There are different types of sadness. They differ in density, intensity, duration, clarity, attributed meaning and side effects.
I made one of my - almost regular - daily visits to a bench yesterday, to drink a cold sugar-free lemonade and read for a while. For this purpose I took with me a copy of the collections of short stories by Katherine Mansfield. I find her stories very old-fashionably “gendered”, a world split in two parts that have drifted far away from each other into a long distance, separated in neatness and order, equally exclusive of one another, incompatible from the first glance, each an alien, unrecognisable translation of the other..the desire for wholeness lurking far down inside the unconscious mind. In this atmosphere, or because of it, she puts together words and creates stories that bring out a unique sensitivity, a tender consideration for the pain of separation. Every story is generous in emotional simplicity, for which I am sometimes either in the mood or in great need of.
Once comfortable on the bench and after a few sips of my very refreshing drink I opened the book randomly to find one of the stories I had not yet read, “Revelations”, only 6 pages long, a perfect amount of words for the amount of sun I could take in one go on such a warm day!

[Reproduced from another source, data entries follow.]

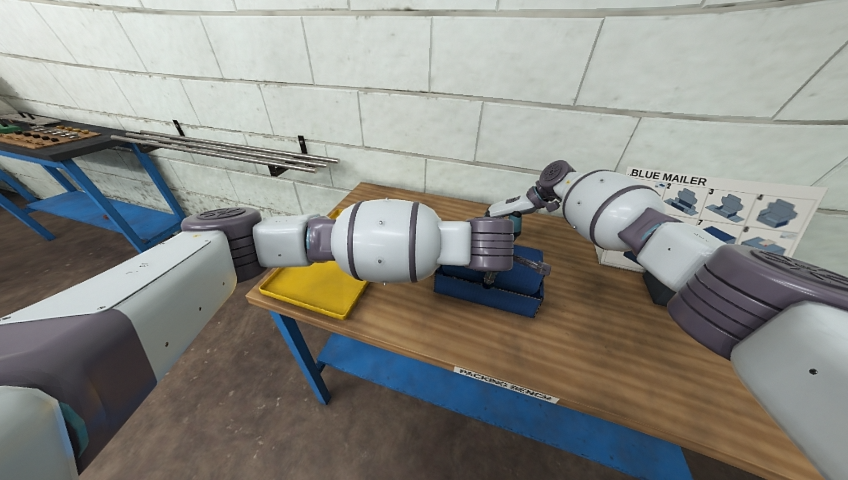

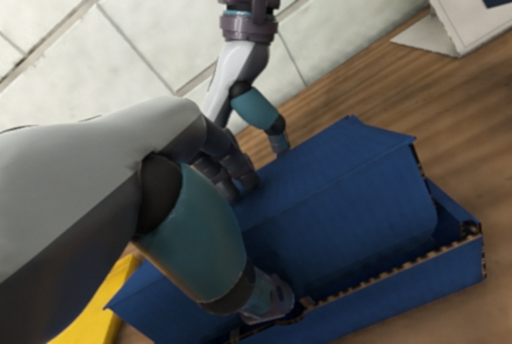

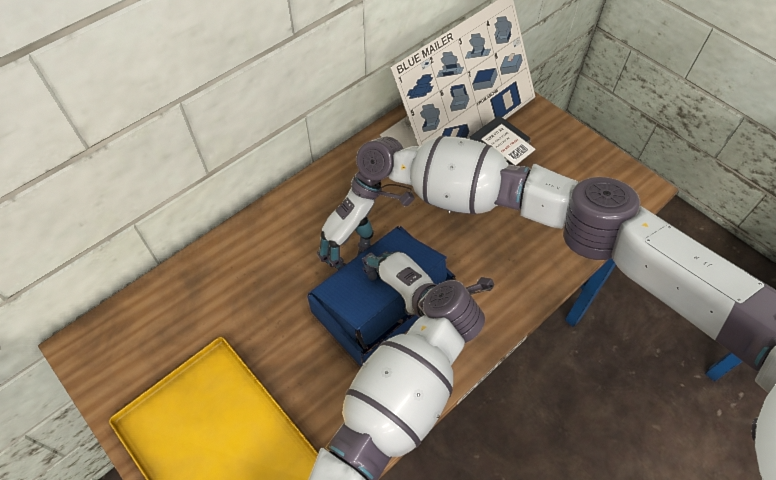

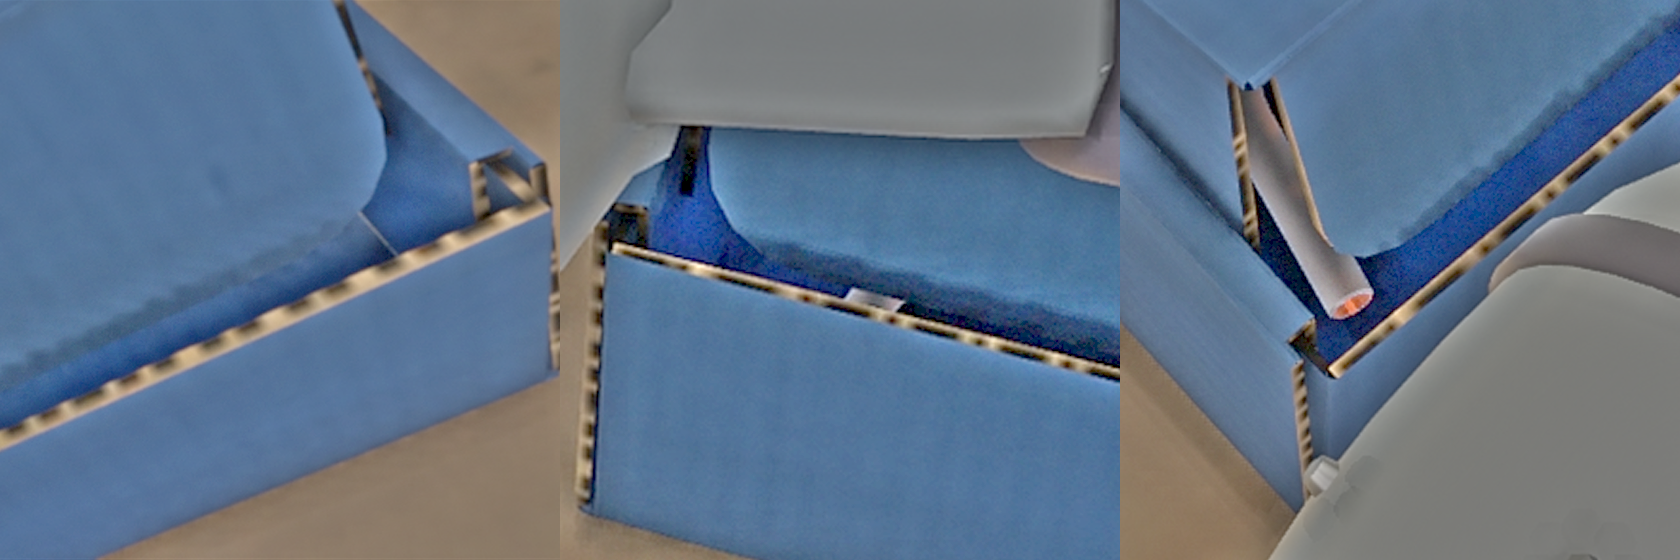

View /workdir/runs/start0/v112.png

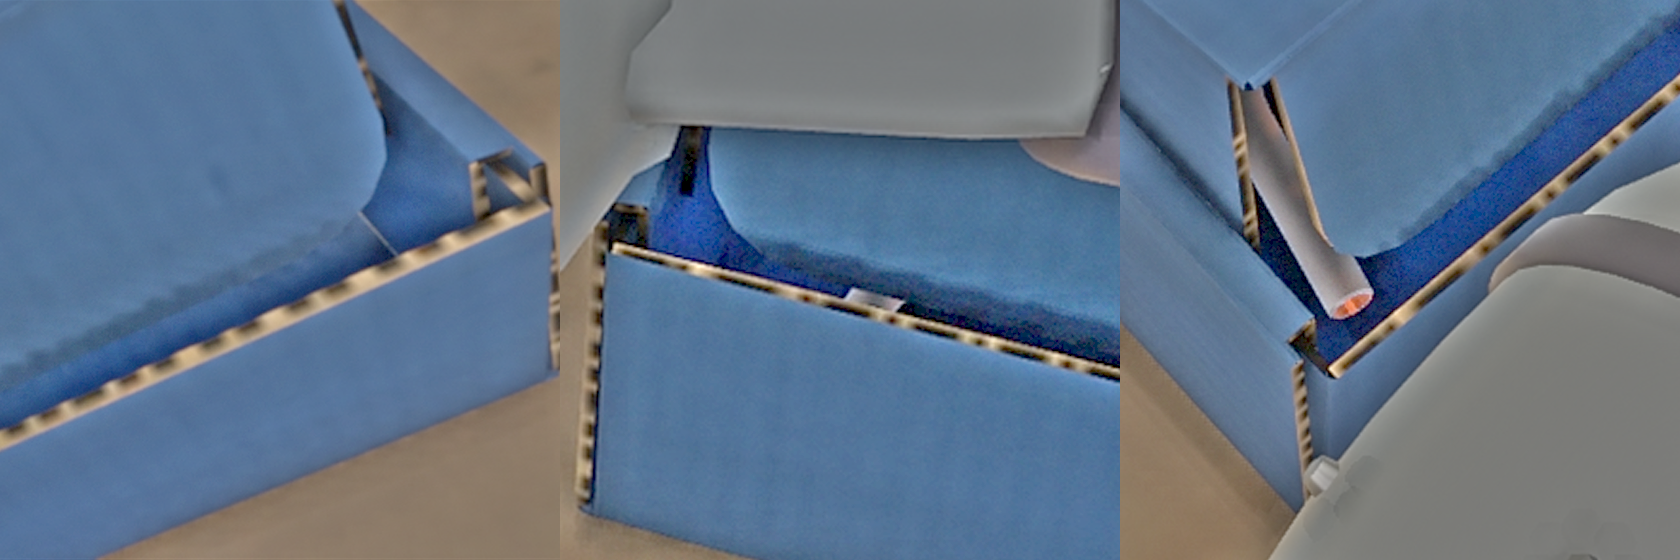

When the 6 pages were over I felt devastated. The woman in the story makes a break for freedom after she realises she is trapped in a relationship where she is not being neither seen nor understood. She is trapped in a life where she feels no connection to anyone or anything around her. Before she runs away she makes one last stop, where she realises that there are more types of sadness out there which are unbearable to her by virtue of their unfamiliarity. This thought crossed her mind, so clear, so real, so devastating: “we whirl along like leaves, and nobody knows -nobody cares where we fall, in what black river we float away”.. Which type of loneliness to chose from? Is it really a choice when by definition it is not possible to bare the unbearable? I decided right there and then, in the time it took me to close the book and put it back in my bag, that there is no greater sadness in the whole universe than the belief that we have no choice.